Similarmente, desde que escrevi que 2019 seria o meu ano da reflexão e da intencionalidade, tudo que leio ou consumo de maneira geral parece apontar para isso, em especial para um aspecto crucial desse propósito: manter um caderno ou diário. Depois de muito acompanhar o trabalho do Austin Kleon e ler os seus livros mais de uma vez, resolvi ler Roube como um Artista mais atentamente, e a sua principal recomendação está lá: mantenha um “arquivo de roubos”, capturando toda ideia interessante com que você se depara. Aí a Thaís publicou uma resenha entusiasmada de O Método Bullet Journal, e quando eu fui ler, o choque: o Bullet Journal não é para publicar resenhar floridas no Instagram, mas para facilitar que você reflita sobre sua vida. Motivado especialmente por esses livros, comecei no final do ano passado a manter um Bullet Journal mais atentamente, depois de alguns anos de maneira bem “irregular”, escrevendo mais listas pontuais de tarefas ou resumos de livros/artigos. Agora, quase não se passa um dia em que não registre o que aconteceu no meu dia e expressando, mesmo de forma resumida, minhas emoções.

Cadernos modelo Neon da marca Tilibra
Meninos não vestem rosa… mas podem ter caderno rosa?

A legenda da foto acima não é mera ironia. Desde que comecei meu tratamento contra depressão e ansiedade, uma coisa já ficou clara na terapia: como homem numa família rígida, eu nunca aprendi a lidar com minhas emoções. Por isso, o exercício de dizer para o papel como determinado evento fez eu me sentir tem valor inestimável. Qualquer colega meu de trabalho pode atestar que eu ainda tenho problemas em modular a maneira como me expresso em relação a algo que me desagrada, mas acreditem — seria bem pior sem esses artifícios terapêuticos.

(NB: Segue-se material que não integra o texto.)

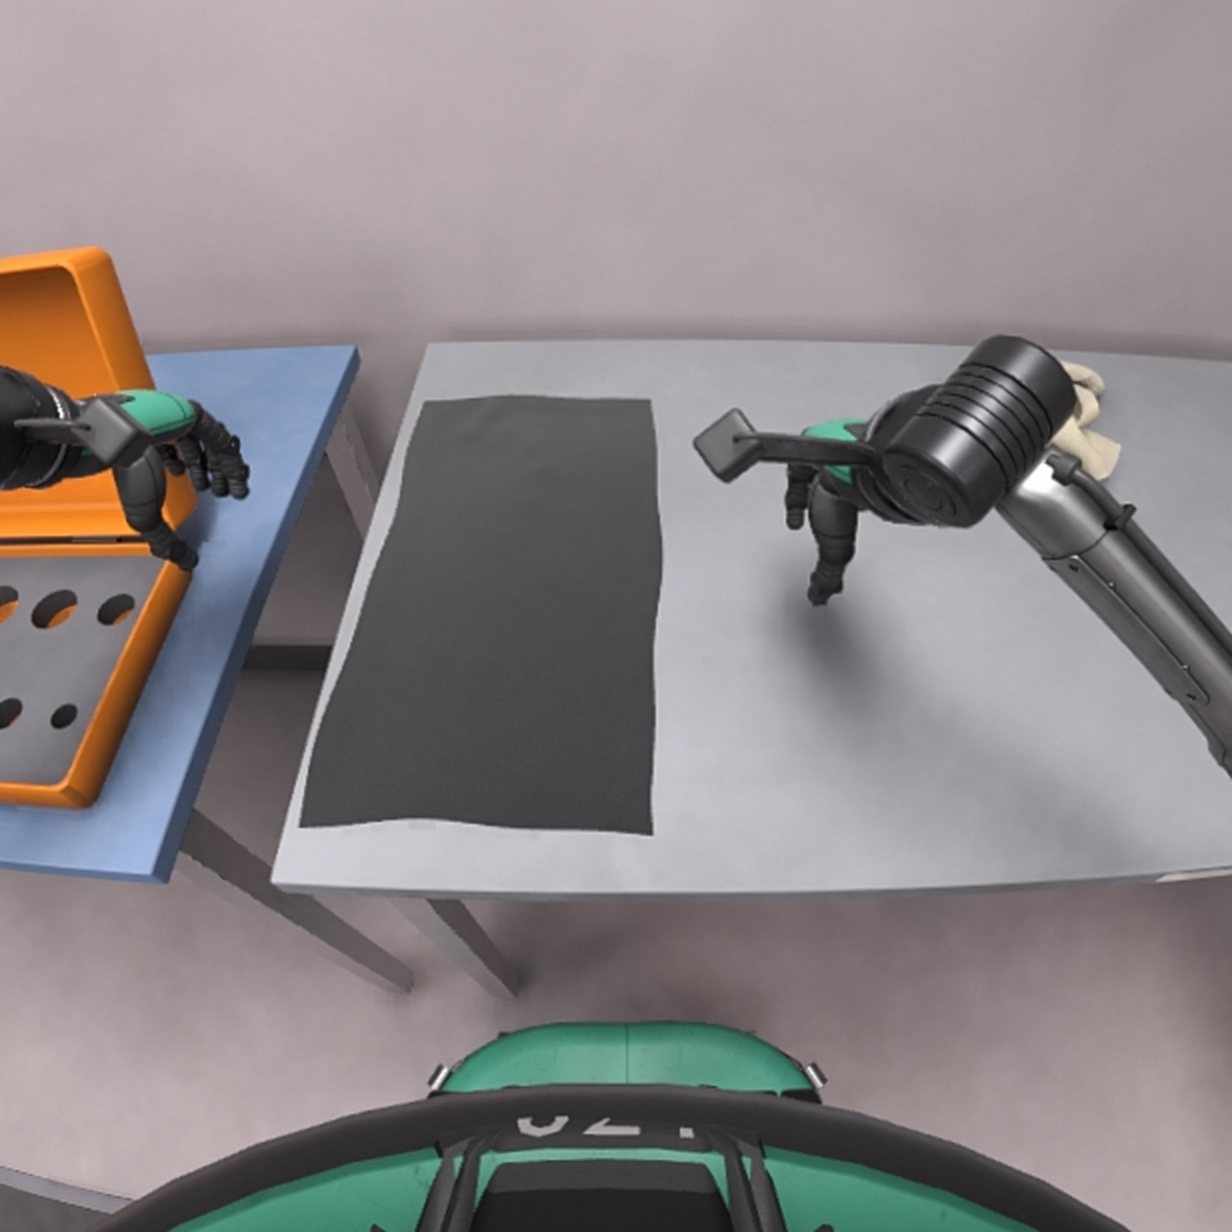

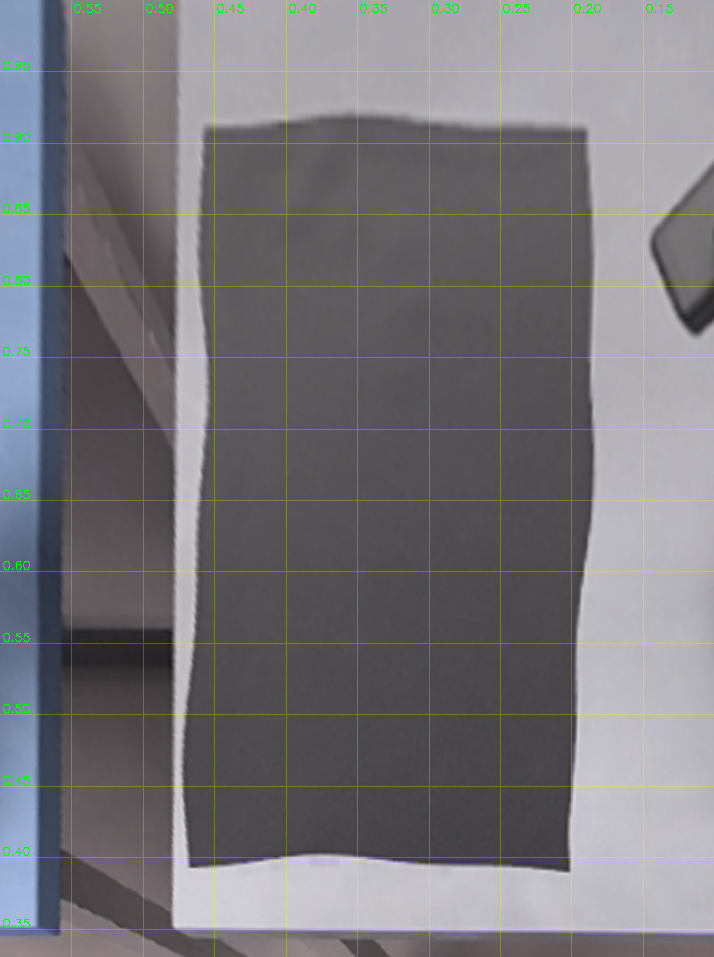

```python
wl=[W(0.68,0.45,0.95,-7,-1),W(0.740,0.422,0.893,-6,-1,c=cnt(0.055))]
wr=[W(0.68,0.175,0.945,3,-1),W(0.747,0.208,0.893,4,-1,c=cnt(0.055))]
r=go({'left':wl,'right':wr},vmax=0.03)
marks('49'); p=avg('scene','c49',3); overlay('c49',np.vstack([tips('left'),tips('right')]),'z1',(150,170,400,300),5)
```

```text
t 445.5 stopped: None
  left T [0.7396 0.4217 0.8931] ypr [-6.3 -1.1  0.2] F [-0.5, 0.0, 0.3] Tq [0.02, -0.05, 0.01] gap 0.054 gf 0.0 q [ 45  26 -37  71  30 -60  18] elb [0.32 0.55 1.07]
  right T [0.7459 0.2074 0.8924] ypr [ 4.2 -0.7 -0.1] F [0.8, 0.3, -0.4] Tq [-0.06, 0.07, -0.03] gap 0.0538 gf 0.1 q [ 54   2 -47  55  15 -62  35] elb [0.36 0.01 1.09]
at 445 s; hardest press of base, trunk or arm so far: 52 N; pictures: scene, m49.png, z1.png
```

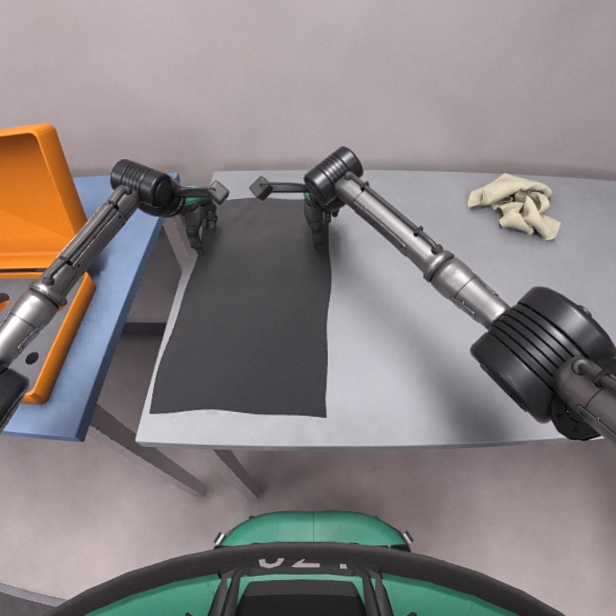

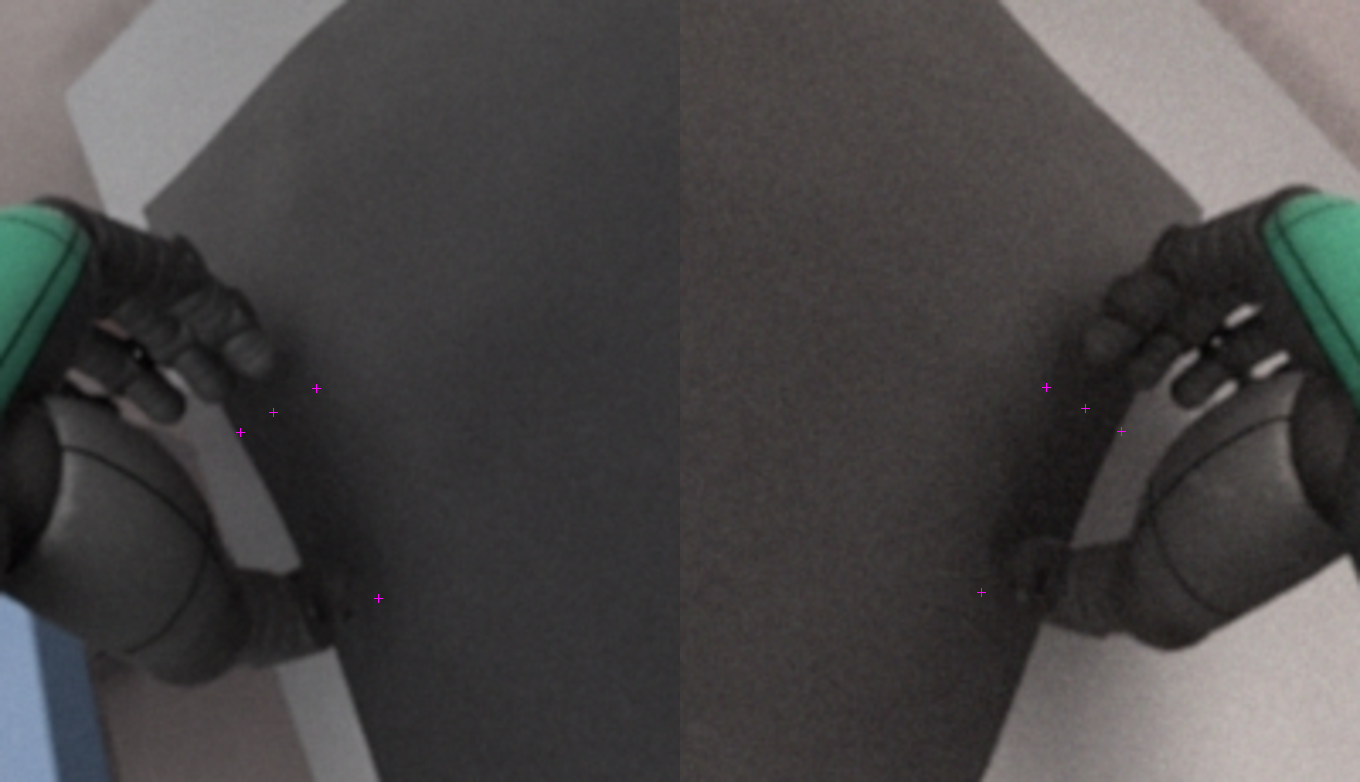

Usar um diário para desabafar não é novidade; mas como falei, estou rodeado de referências a esses benefícios. Austin Kleon resumiu bem: “é um ótimo lugar para ter má ideias”. Cal Newport recomenda escrever cartas para seu futuro eu (mas, como eu, também acredita que devemos escrever para seu eu presente). Greg McKweon diz que, ao usar um journal (diário, em inglês), você se torna o jornalista da sua vida e sabe onde discernir o essencial.

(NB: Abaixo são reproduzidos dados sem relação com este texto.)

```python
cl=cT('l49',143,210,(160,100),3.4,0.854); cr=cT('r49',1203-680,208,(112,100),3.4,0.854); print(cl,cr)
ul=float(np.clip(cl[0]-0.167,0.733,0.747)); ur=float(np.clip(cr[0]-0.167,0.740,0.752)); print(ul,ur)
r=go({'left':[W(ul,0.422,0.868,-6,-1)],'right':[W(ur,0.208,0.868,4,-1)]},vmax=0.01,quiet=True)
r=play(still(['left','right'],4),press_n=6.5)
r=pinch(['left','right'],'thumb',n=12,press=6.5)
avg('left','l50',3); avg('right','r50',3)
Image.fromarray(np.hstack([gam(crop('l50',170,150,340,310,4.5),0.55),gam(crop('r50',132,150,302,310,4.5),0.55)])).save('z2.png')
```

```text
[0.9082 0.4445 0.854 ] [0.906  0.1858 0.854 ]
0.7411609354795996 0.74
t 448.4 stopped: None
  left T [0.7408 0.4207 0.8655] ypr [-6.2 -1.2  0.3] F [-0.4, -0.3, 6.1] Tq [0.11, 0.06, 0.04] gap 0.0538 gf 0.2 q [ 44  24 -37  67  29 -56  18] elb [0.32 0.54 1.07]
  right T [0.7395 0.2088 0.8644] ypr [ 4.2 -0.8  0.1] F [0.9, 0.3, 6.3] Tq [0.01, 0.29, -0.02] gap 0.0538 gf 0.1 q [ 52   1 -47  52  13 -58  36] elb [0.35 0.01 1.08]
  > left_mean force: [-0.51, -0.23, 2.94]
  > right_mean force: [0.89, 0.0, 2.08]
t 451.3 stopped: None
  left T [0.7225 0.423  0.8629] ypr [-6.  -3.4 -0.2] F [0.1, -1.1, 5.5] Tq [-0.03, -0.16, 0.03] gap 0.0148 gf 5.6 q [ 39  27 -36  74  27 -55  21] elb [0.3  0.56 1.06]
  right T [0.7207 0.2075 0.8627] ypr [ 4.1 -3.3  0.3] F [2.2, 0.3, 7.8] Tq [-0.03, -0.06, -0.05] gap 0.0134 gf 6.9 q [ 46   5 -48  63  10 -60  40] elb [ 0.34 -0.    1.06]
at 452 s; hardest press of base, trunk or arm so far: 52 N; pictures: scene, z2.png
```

Mas o meu Bullet Journal não é apenas uma ferramenta psicológica. Ainda estou aprendendo a fazer um planejamento do mês, visualizando todos os principais eventos e tarefas numa página:

Registro Mensal do Bullet Journal, mostrando minha agenda e metas para o mês
Todo dia, eu mantenho o Registro Diário, registrando minhas tarefas, tento fazer meu planejamento a la Cal Newport, e ainda registro algo pelo que sou grato no dia de hoje:

Quando leio no Kindle ou escuto um áudio-livro, eu anoto no meu Bullet Journal as principais ideias que aprendi:

Enfim, esse é o meu começo da prática de manter um Bullet Journal, algo que tem sido de muita ajuda no meu dia a dia. Eu já escrevi antes sobre manter um diário, mas fazê-lo de maneira analógica tem um outro poder muito maior de calma e reflexão.

Quanto a ferramentas, eu adoto esses cadernos Neon da Tilibra. E tenho muitas canetas espalhadas pela minha casa, minha mochila e minha mesa no laboratório, de maneira que não consigo recomendar apenas uma marca.

Como o leitor deve perceber, eu estou numa fase obsessiva sobre cadernos, Bullet Journals, diários e criatividade, por isso vou adorar ler qualquer comentários nesse sentido!